Por Nacho Palou — 24 de Febrero de 2011

El vídeo de arriba representa visualmente el número de teléfonos móviles con sistema operativo Android que se activan –que se encienden por primera vez– cada día entre octubre de 2008 y enero de 2011, período en el que se produce la gran eclosión –especialmente a partir del último trimestre de 2009. § AndroidCentral.

Después de ver este vídeo y tras haber tenido ocasión la semana pasada de probar Android 3.0 Honeycomb en el LG Optimus Padtablet que comenzará a comercializarse en Japón en un par de semanas y que no mucho más allá de un par de meses después debería llegar a España– me impresionó ver lo crecido que estaba el pequeño androide verde.


Android fue protagonista
en el Mobile World Congress.
No había pasado tanto tiempo –perdón por el momento Abuelo Cebolleta– desde que Android había llegado a España –a mis manos– a principios de 2009 con el HTC Magic de Vodafone.

Entonces el Magic llevaba Android 1.5 –y su coetáneo el HTC Dream aún Android 1.1. A pesar de su juventud y aspecto tosco –"un poco soviet" en palabras de Fotomaf, si mal no recuerdo– Android ya apuntaba maneras y entusiasmaba.

Comparativamente un Android 3.0 es "de otro planeta" y es emocionante ver lo que llegará en los próximos meses en esta plataforma –entre nuevas versiones, superteléfonos y tablets.

Pero como todo en este vida Android no es perfecto. Es más, necesita que Google ponga un poco de orden para resolver numerosos aspectos que le perjudican –desde la inconsistencia de la plataforma, la disparidad de dispositivos, la ausencia o el retraso de actualizaciones, el exceso de personalizaciones que, lejos de mejorar, empeoran usa usabilidad o las implementaciones en dispositivos de dudosa calidad, abiertamente "baratos" que no sólo arruinan la experiencia Android, sino que además crean una falsa imagen de que se trata de un sistema operativo "barato", "gratis" o para entendidos, frikis y nerds.

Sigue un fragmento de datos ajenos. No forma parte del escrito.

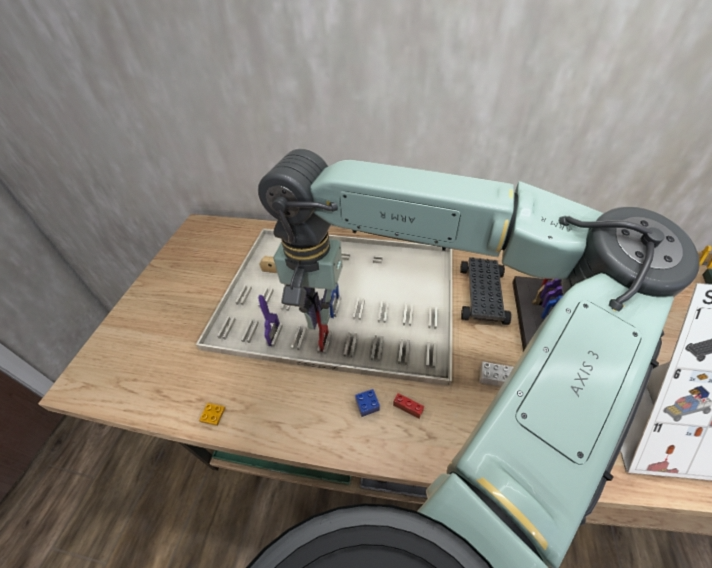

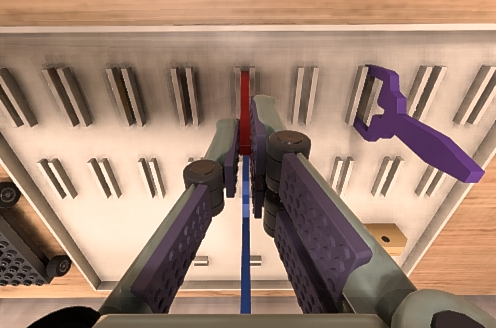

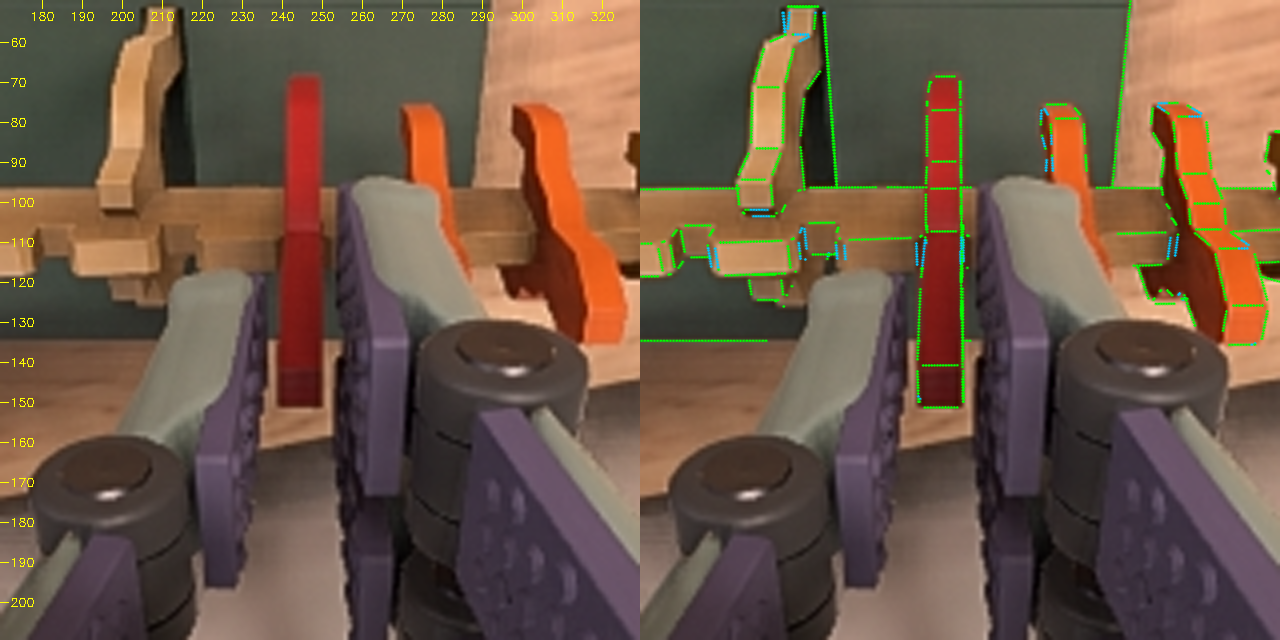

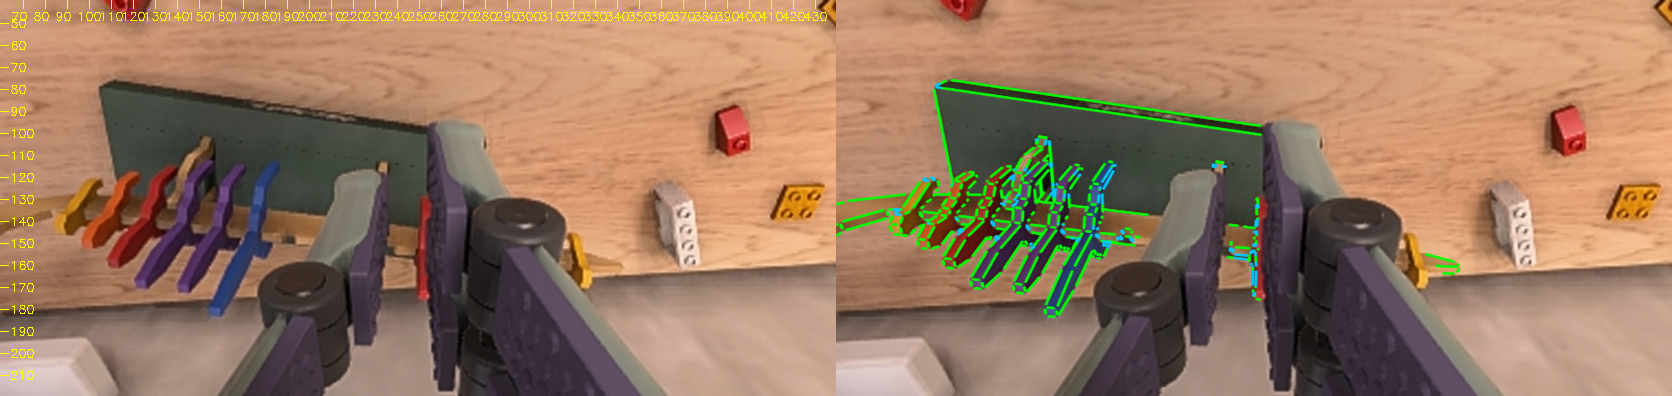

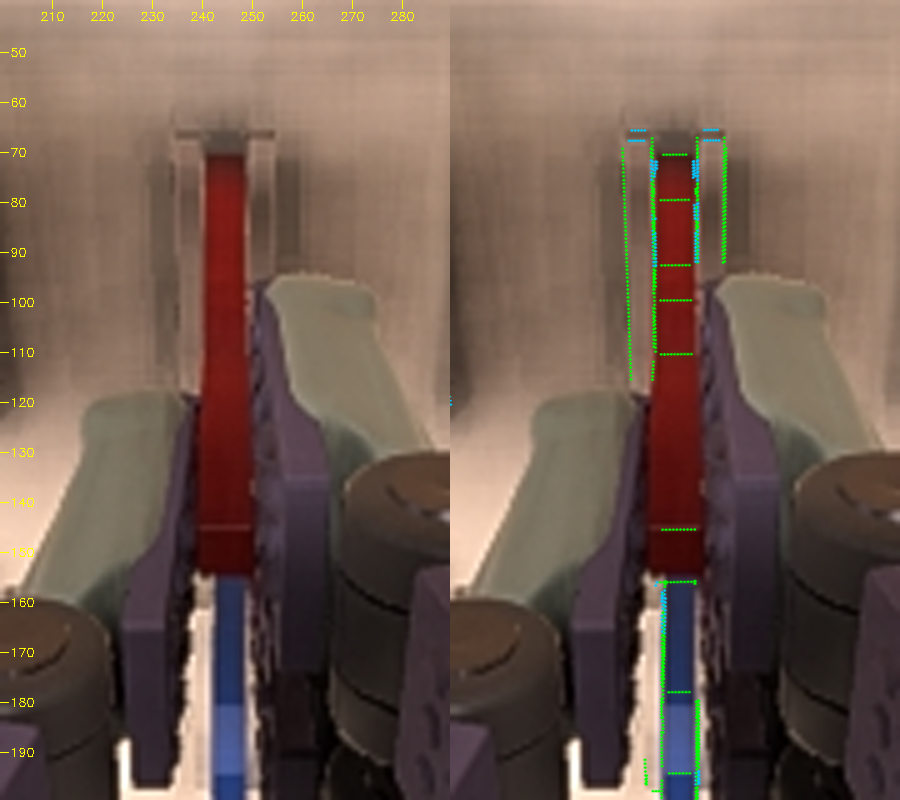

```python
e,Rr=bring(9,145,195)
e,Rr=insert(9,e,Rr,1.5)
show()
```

De hecho hace poco se dio a conocer que precisamente por lo anterior Google tiene para este año un plan que busca resolver, entre otras cosas, las ridículas cifras de ventas de aplicaciones con las que admite no estar contenta, problema que tiene su origen en los anteriormente citados. La buena noticia es lo mucho que Android va a mejorar.